A Special integration

[Dave L. Renfro]

DoubleX <ta...@pd.jaring.my>
[sci.math May 2 2003 9:47:19:000AM]
http://mathforum.org/discuss/sci.math/t/504855

wrote

> INTEGRATE[(x^3-1)/(lnx)] from 0 to 1..ans in ln4....but how?
> Hope some expert could tell me the solution....

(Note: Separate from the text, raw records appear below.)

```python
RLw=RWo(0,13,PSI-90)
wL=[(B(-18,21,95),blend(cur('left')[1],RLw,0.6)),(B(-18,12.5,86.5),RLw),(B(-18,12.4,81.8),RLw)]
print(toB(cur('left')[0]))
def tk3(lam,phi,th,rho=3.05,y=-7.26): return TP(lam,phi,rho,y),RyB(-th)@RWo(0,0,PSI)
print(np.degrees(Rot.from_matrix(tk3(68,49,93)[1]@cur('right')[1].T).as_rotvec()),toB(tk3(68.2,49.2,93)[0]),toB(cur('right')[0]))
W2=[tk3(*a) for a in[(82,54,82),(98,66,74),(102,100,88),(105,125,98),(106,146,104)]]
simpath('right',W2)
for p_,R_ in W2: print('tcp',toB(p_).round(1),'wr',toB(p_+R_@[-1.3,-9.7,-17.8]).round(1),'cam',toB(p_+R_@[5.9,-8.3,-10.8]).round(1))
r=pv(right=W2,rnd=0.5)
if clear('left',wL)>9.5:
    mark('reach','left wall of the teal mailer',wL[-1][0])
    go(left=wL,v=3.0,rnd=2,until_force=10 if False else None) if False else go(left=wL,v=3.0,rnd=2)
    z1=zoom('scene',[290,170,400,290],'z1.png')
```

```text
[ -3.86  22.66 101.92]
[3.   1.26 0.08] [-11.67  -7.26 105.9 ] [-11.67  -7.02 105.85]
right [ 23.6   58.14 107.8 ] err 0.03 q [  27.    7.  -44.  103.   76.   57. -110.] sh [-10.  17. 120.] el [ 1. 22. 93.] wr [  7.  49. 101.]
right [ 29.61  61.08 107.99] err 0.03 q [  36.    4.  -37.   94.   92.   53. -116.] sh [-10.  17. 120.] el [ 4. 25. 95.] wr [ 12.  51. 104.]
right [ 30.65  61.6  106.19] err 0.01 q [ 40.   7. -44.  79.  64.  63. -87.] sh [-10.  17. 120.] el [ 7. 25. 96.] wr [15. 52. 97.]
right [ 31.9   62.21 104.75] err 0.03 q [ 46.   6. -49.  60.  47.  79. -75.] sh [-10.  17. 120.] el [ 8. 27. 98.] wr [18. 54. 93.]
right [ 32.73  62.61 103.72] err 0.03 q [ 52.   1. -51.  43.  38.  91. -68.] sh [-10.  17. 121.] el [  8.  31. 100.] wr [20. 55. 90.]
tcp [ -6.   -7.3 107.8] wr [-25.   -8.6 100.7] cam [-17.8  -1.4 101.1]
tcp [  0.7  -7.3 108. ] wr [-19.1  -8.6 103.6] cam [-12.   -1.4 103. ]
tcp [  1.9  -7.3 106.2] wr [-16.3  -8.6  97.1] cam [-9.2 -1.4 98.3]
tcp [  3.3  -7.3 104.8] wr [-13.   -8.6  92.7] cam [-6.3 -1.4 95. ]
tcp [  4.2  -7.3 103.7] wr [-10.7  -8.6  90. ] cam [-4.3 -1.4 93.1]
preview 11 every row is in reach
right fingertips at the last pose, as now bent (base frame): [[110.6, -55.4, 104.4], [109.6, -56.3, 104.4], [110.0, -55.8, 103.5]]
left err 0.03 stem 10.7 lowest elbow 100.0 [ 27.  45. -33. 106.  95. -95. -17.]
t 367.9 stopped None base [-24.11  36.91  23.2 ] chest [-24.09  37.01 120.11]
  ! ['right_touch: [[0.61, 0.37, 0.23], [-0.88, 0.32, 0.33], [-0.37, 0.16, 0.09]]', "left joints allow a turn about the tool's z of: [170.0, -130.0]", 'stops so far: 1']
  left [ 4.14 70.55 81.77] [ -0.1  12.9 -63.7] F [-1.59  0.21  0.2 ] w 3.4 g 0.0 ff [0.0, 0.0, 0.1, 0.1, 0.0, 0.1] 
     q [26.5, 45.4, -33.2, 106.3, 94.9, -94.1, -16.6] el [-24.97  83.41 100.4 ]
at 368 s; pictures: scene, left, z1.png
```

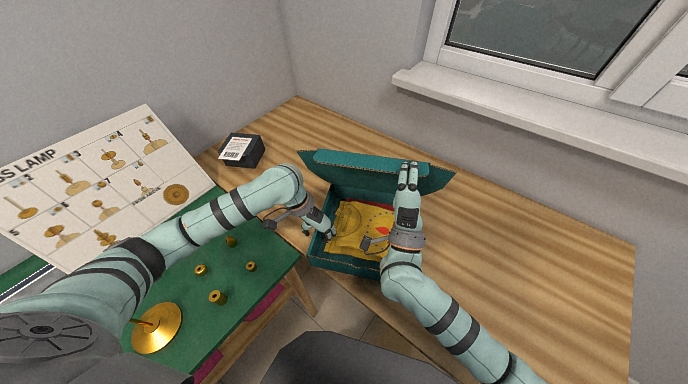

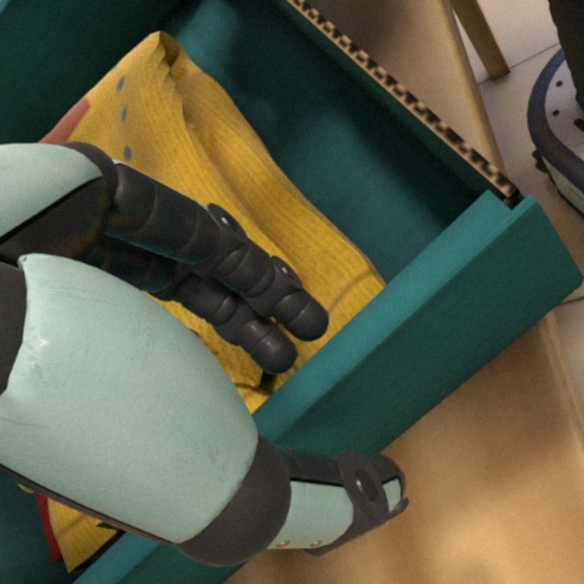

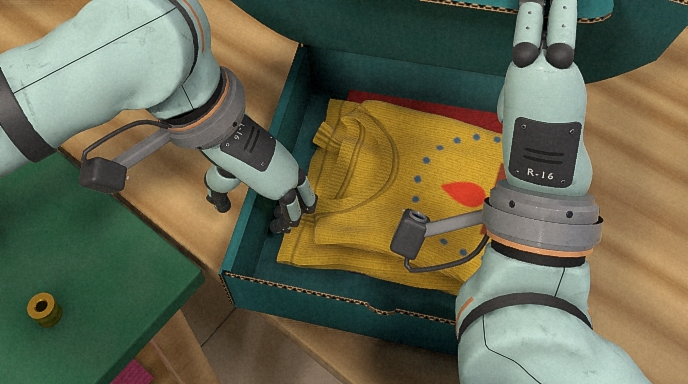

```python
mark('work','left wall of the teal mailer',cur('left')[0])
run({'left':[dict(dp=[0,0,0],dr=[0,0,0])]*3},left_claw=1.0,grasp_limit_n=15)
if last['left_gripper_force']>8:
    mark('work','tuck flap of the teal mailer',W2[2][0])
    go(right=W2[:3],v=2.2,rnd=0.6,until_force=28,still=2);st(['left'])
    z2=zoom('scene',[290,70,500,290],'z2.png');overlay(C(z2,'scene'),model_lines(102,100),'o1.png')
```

This was also posted in alt.math.undergrad at

http://mathforum.org/epigone/alt.math.undergrad/strehchandbe

and I've already replied there, but in case anyone here
is interested -->

This (improper) integral can be evaluated using a method
sometimes called "differentiating under the integral sign".
Feynman talks about this method on pp. 86-87 of his 1985
book "Surely You're Joking Mr. Feynman", which you may recall
if you've read the book.

I discussed this method and used basically the same integral
you're asking about in this April 8, 2000 sci.math post -->

http://mathforum.org/discuss/sci.math/m/264661/264663

The same integral is also evaluated on p. 284 of Edwin Bidwell
Wilson's 1912 book "Advanced Calculus", which you can find a
digital copy of at the Cornell Digital Mathbook Collection -->

http://makeashorterlink.com/?W1E661C64

Dave L. Renfro

[Axel Vogt]

I am looking for Almquist & Zeilberger, the method of differentiating
under the integral sign, Journal of Symbolic Computing 10(1990).
Do you know where to get it on the www (i am off a library)?

[Dave L. Renfro]

Dave L. Renfro <renf...@cmich.edu>
[sci.math May 4 2003 2:19:34:000PM]
http://mathforum.org/discuss/sci.math/m/504855/505640

wrote (in part):

>> INTEGRATE[(x^3-1)/(lnx)] from 0 to 1..ans in ln4....but how?
>> Hope some expert could tell me the solution....
>

> This (improper) integral can be evaluated using a method
> sometimes called "differentiating under the integral sign".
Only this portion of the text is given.